The choice of parameters $\alpha$, $\beta$, and discretization $h$ all matter.  At first glance, I assumed that $h = \alpha = O(1/L)$ was the most logical choice, since it is the choice used in gradient flow. However, using that, we immediately see that taking the limit of $h\to 0$ then the 2nd order term $\ddot z$ must disappear, which loses any interesting 2nd order behavior. Instead, we should  follow the procedure of the authors in [3] and pick $h = 1/\sqrt{L}$. We now consider our two choices of optimal $\alpha$ and $\beta$. The two choices are different, but interestingly, at the limit of $L\to +\infty$, both choices result in $\alpha = O(1/L)$, $\beta = O(1)$, $1-\beta = O(1/\sqrt{L})$. To be more specific and accounting for constants, in this limit,

\begin{align*}\ddot z(t) &+ O(1) \nabla f(z(t)) + O(1) \dot z(t)  = 0 & \text{(PHB)}\\\ddot z(t)   & +  O(1) \nabla f(z(t)) + O(1) \dot z(t) + O(h) \dot{\nabla f}(z(t))= 0 & \text{(NAG)}\\\end{align*}

and in the limit of $h\to 0$, the two methods are identical, with the choice of best $\alpha$, $\beta$ changing some constants in the first-order terms. This is the observation given in several papers, including [3,4], and acknowledged in the followup [5], which studies more precisely what happens when we bring back the $h\dot{\nabla f}(z(t))$ term. Since the continuous time limit only considers $h\to 0$, we must interpret this as a discretization effect, and this simple example highlights the importance of studying such effects. (Without it, continuous time PHB and NAG, are identical up to choice of $\alpha$, $\beta$!)

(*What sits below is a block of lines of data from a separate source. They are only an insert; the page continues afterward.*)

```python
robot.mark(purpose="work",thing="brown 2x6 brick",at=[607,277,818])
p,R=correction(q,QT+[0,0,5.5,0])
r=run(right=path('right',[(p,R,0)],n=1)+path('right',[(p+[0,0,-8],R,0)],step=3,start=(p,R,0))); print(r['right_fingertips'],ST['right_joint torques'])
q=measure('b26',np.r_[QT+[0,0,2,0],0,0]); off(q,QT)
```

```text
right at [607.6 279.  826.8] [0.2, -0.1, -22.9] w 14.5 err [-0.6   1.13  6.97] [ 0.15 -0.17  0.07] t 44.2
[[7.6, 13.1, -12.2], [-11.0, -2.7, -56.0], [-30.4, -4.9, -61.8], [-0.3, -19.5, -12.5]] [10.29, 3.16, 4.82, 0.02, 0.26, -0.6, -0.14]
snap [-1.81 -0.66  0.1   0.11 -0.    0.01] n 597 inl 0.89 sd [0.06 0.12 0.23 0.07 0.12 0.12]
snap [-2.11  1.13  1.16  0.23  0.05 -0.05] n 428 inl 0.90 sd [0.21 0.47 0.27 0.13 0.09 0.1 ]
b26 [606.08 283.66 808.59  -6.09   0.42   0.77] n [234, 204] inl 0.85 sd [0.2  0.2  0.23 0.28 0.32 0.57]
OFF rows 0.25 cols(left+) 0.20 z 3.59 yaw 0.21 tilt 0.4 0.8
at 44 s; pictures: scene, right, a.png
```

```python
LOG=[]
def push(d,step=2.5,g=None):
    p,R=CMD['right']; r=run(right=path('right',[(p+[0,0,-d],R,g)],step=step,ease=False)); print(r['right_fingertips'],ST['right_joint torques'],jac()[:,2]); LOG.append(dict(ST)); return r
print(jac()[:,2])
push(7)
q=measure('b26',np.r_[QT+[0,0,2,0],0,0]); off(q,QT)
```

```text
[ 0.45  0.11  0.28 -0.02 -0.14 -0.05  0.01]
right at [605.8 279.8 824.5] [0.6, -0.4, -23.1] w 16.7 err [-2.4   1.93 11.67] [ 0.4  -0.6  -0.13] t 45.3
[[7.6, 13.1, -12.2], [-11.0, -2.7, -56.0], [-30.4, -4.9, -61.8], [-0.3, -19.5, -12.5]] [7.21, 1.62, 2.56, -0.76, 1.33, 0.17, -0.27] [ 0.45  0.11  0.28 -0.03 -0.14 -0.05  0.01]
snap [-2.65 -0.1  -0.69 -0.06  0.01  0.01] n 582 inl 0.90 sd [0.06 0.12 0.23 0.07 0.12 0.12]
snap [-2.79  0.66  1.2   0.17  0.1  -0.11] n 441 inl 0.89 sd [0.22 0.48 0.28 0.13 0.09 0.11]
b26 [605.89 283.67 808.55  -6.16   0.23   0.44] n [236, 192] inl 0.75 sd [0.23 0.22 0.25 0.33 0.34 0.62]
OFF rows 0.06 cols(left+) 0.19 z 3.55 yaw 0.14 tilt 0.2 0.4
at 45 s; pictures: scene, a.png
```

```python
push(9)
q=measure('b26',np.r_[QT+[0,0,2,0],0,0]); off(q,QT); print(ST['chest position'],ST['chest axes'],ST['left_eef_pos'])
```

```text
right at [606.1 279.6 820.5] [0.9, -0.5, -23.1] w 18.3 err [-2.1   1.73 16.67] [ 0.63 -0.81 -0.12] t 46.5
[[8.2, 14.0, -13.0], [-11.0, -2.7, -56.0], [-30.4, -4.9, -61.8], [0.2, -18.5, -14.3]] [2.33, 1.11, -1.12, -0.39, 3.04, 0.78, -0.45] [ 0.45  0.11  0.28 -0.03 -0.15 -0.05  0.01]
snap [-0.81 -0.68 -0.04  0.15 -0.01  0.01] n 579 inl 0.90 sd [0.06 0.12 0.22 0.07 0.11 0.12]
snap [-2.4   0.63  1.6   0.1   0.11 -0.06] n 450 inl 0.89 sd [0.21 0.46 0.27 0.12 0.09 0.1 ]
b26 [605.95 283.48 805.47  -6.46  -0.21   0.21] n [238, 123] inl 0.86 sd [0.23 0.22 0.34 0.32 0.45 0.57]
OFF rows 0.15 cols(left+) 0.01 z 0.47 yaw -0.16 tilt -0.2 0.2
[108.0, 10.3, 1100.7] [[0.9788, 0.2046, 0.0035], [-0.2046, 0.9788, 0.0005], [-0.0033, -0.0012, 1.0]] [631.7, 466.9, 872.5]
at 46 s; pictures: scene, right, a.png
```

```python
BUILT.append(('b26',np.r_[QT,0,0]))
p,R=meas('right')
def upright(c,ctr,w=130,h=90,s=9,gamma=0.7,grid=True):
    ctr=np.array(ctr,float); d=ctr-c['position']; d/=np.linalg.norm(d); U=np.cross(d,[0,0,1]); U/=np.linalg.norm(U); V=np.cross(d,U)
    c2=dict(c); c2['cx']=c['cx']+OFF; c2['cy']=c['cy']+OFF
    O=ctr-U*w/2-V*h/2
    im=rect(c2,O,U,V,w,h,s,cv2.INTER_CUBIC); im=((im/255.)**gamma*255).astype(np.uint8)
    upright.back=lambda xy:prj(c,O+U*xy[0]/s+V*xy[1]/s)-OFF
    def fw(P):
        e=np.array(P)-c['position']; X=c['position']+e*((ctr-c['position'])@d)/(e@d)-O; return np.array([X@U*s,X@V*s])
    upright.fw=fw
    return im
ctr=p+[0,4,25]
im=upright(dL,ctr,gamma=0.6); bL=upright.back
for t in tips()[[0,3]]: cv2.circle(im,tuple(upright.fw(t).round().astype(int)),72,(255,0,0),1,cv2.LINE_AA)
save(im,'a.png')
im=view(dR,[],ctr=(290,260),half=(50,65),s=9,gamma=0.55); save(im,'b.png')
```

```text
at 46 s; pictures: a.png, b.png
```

But, I am lazy, it is Friday, and thus I am going to sweep this under the rug and ignore it. I will simply consider a simplified ODE as

$$\ddot z    + a\nabla f(z) +b\dot z  = 0 \qquad (\star)$$

and if $\alpha = \alpha_P$ and $\beta = \beta_P$ then

$$a = \frac{4}{(1-h\sqrt{\mu})^2} \overset{h\to 0}{\to} 4, \quad b = \frac{4}{(1+h\sqrt{\mu})^2}\overset{h\to 0}{\to} 4;$$

if $\alpha = \alpha_N$ and $\beta = \beta_N$ then

$$a = 1, \quad b = \frac{2\sqrt{\mu}}{1+h\sqrt{\mu}} \overset{h\to 0}{\to} 2\sqrt{\mu}.$$

I am now basing the derivations on what is presented in [4], which derives the $O(1/t^2)$ rate for continuous time PHB and NAG (along with many interesting generalizations). However, I am somewhat more interested in the $\mu$-strongly convex case, so I will slightly modify the Lyapanov function, to

$$\mathcal E(t) =\frac{1}{2} \|A(z-x^*)+B\dot z\|_2^2 + \frac{C}{2}\|z-x^*\|_2^2 + D (f(z)- f^*) $$

where $A$, $B$, $C$, and $D$ are nonnegative time-varying scalar parameters.  My basis for the extension of $\mathcal E$ is that it seems to better imitate the mixing behavior of quadratic estimate sequences when $\mu > 0$. (To show a $O(1/t^2)$ rate for $\mu = 0$, take $A = B = 1$, $C = 0$.) Now, the goal is to show that $\dot {\mathcal E} \leq 0$ to show it is nonincreasing, and use this to conclude

$$D(t) (f(z)-f^*) \leq \mathcal E(t) \leq \mathcal E(0) \; \Rightarrow \; f(z)-f^* \leq \frac{\mathcal E(0)}{D(t)}$$

which isolates the rate of decay of $f(z(t))-f^*$ to the decay rate of $1/D(t)$. (Note the extreme similarity to the technique in the previous post!)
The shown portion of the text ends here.